Major money laundering has landed three Singaporean citizens in hot water after a massive investigation uncovered over S$500 million in seized assets. The investigation, which began in 2024, focused on the activities of the transnational scam syndicate Prince Holding Group and its founder, Chen Zhi, and has now ensnared several Singaporean individuals suspected of aiding in the illicit flow of funds.
The Story Unfolds
The case began with scrutiny of Chen Zhi and his organization, Prince Holding Group. In October 2025, Singaporean authorities launched island-wide enforcement operations, seizing or issuing prohibition of disposal orders against assets worth more than S$150 million. These assets included a yacht, eleven luxury cars, and a substantial collection of high-end liquor. At the time, Chen Zhi and his associates were not in Singapore, thus avoiding immediate arrest. Chen Zhi was subsequently apprehended in Cambodia in January 2026 and extradited to China at the request of Chinese authorities, marking a significant turning point in the investigation.
Singaporeans in the Crosshairs
Following Chen Zhi’s extradition, the spotlight turned to Singaporean citizens believed to be connected to the money laundering scheme. The first arrest came on November 20, 2025, with the apprehension of Tan Yew Kiat, a 49-year-old director of SRS Auto Holdings Pte Ltd (SRS Auto). Authorities issued prohibition of disposal orders against vehicles registered under SRS Auto, suggesting the company may have been used to facilitate the movement or concealment of illicit funds.
The dragnet widened with the arrest of Nigel Tang Wan Bao Nabil, a 32-year-old Singaporean man, on December 11, 2025, upon his return to Singapore from Cambodia. A month later, on January 12, 2026, Yeo Sin Huat Alan, a 53-year-old Singaporean man, was also arrested after returning from Cambodia. These arrests indicate a potential link between the Singaporean suspects and activities taking place in Cambodia, possibly involving the transfer or management of laundered funds.
“The offences of money laundering…are punishable with up to 10 years’ jail, or a fine of up to S$500,000, or both.”

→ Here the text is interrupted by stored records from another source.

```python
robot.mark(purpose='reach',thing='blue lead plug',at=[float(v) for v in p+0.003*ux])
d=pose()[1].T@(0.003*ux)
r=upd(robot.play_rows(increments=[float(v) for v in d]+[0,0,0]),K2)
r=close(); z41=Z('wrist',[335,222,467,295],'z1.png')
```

Adding another layer to the investigation, a warrant of arrest has been issued for Chen Xiuling, also known as Karen Chen, a 43-year-old Singaporean woman. Chen Xiuling had reportedly left Singapore before the October 2025 operations began and is believed to be in Cambodia. Her absence and the outstanding warrant suggest she may hold critical information or played a significant role in the alleged money laundering activities. You can read more about related fraud investigations on our website.
$500 Million Seized
In conjunction with these arrests, authorities have seized or issued additional prohibition of disposal orders against a substantial cache of assets. This includes three properties, eight cars, cash in various foreign currencies, numerous bank and securities accounts, and a collection of luxury bags and watches. The estimated value of these newly seized items is S$350 million. When combined with the S$150 million previously seized in relation to Chen Zhi, the total assets linked to this major money laundering case now exceed S$500 million, a staggering sum that underscores the scale of the alleged criminal enterprise.
Penalties and the Law
The individuals involved in this major money laundering operation face severe penalties under Singaporean law. Money laundering offences, as defined under Section 51 and Section 54 of the Corruption, Drug Trafficking and Other Serious Crimes (Confiscation of Benefits) Act 1992, carry a maximum sentence of 10 years’ imprisonment, a fine of up to S$500,000, or both. Furthermore, those found guilty of instigating others to falsify accounts under Section 477A read with Section 109 of the Penal Code 1871, or attempting to cheat under Section 420 read with Section 511 of the Penal Code 1871, face similar penalties.
Major Money Laundering: Lessons Learned
This major money laundering case serves as a stark reminder of the vulnerabilities within the financial system and the lengths to which criminals will go to conceal illicit funds. The involvement of Singaporean citizens highlights the importance of vigilance and due diligence, even within seemingly legitimate business structures. The case also underscores the critical role of international cooperation in combating transnational crime, as evidenced by Chen Zhi’s extradition from Cambodia. The sheer scale of the assets seized—over S$500 million—demonstrates the profitability of these schemes and the corresponding need for robust regulatory oversight and enforcement. As authorities continue to untangle this complex web of financial transactions, the public should remain aware of the red flags associated with money laundering, including unusual or opaque financial dealings, the use of shell companies, and the movement of large sums of money across borders without clear justification. This major money laundering operation has revealed the importance of understanding the penalties for offenses related to money laundering. The investigation is a testament to the commitment of law enforcement agencies to pursue and prosecute those who seek to exploit the financial system for their own personal gain. The case serves as a deterrent, signaling that Singapore will not be a haven for illicit funds and that those involved in major money laundering will face the full force of the law.